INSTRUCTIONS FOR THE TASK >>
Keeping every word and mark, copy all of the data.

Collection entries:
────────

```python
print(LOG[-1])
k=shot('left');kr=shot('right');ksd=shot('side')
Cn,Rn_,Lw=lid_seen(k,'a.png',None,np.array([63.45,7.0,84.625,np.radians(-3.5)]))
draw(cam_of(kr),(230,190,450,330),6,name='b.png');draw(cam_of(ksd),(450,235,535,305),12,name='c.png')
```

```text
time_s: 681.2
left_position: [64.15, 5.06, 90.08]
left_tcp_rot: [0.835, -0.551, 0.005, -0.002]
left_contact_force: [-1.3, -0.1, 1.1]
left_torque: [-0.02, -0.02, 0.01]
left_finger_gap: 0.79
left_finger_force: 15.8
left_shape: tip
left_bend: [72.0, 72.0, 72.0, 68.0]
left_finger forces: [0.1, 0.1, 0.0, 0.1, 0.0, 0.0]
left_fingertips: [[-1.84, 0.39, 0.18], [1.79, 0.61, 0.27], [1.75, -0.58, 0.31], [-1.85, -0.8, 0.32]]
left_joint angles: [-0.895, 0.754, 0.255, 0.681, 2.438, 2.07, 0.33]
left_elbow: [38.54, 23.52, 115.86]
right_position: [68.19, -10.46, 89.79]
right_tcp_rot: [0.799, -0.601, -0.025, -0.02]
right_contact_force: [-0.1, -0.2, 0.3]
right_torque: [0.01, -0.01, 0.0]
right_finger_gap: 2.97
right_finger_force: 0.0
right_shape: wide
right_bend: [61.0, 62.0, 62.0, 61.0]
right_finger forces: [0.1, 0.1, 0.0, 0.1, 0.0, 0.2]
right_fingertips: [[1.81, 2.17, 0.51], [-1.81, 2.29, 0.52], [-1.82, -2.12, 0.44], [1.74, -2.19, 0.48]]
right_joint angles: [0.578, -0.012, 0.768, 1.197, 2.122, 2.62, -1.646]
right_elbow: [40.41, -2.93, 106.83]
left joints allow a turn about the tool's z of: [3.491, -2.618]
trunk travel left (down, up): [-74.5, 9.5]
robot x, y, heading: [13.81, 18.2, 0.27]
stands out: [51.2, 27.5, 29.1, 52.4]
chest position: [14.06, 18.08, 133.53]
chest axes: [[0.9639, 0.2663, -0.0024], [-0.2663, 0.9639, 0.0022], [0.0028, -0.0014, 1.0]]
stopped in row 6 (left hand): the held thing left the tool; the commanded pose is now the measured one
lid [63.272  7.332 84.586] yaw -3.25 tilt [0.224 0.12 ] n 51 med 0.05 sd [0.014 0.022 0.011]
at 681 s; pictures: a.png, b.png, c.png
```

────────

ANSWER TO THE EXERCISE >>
```python
print(LOG[-1])
k=shot('left');kr=shot('right');ksd=shot('side')
Cn,Rn_,Lw=lid_seen(k,'a.png',None,np.array([63.45,7.0,84.625,np.radians(-3.5)]))
draw(cam_of(kr),(230,190,450,330),6,name='b.png');draw(cam_of(ksd),(450,235,535,305),12,name='c.png')
```

```text
time_s: 681.2
left_position: [64.15, 5.06, 90.08]
left_tcp_rot: [0.835, -0.551, 0.005, -0.002]
left_contact_force: [-1.3, -0.1, 1.1]
left_torque: [-0.02, -0.02, 0.01]
left_finger_gap: 0.79
left_finger_force: 15.8
left_shape: tip
left_bend: [72.0, 72.0, 72.0, 68.0]
left_finger forces: [0.1, 0.1, 0.0, 0.1, 0.0, 0.0]
left_fingertips: [[-1.84, 0.39, 0.18], [1.79, 0.61, 0.27], [1.75, -0.58, 0.31], [-1.85, -0.8, 0.32]]
left_joint angles: [-0.895, 0.754, 0.255, 0.681, 2.438, 2.07, 0.33]
left_elbow: [38.54, 23.52, 115.86]
right_position: [68.19, -10.46, 89.79]
right_tcp_rot: [0.799, -0.601, -0.025, -0.02]
right_contact_force: [-0.1, -0.2, 0.3]
right_torque: [0.01, -0.01, 0.0]
right_finger_gap: 2.97
right_finger_force: 0.0
right_shape: wide
right_bend: [61.0, 62.0, 62.0, 61.0]
right_finger forces: [0.1, 0.1, 0.0, 0.1, 0.0, 0.2]
right_fingertips: [[1.81, 2.17, 0.51], [-1.81, 2.29, 0.52], [-1.82, -2.12, 0.44], [1.74, -2.19, 0.48]]
right_joint angles: [0.578, -0.012, 0.768, 1.197, 2.122, 2.62, -1.646]
right_elbow: [40.41, -2.93, 106.83]
left joints allow a turn about the tool's z of: [3.491, -2.618]
trunk travel left (down, up): [-74.5, 9.5]
robot x, y, heading: [13.81, 18.2, 0.27]
stands out: [51.2, 27.5, 29.1, 52.4]
chest position: [14.06, 18.08, 133.53]
chest axes: [[0.9639, 0.2663, -0.0024], [-0.2663, 0.9639, 0.0022], [0.0028, -0.0014, 1.0]]
stopped in row 6 (left hand): the held thing left the tool; the commanded pose is now the measured one
lid [63.272  7.332 84.586] yaw -3.25 tilt [0.224 0.12 ] n 51 med 0.05 sd [0.014 0.022 0.011]
at 681 s; pictures: a.png, b.png, c.png
```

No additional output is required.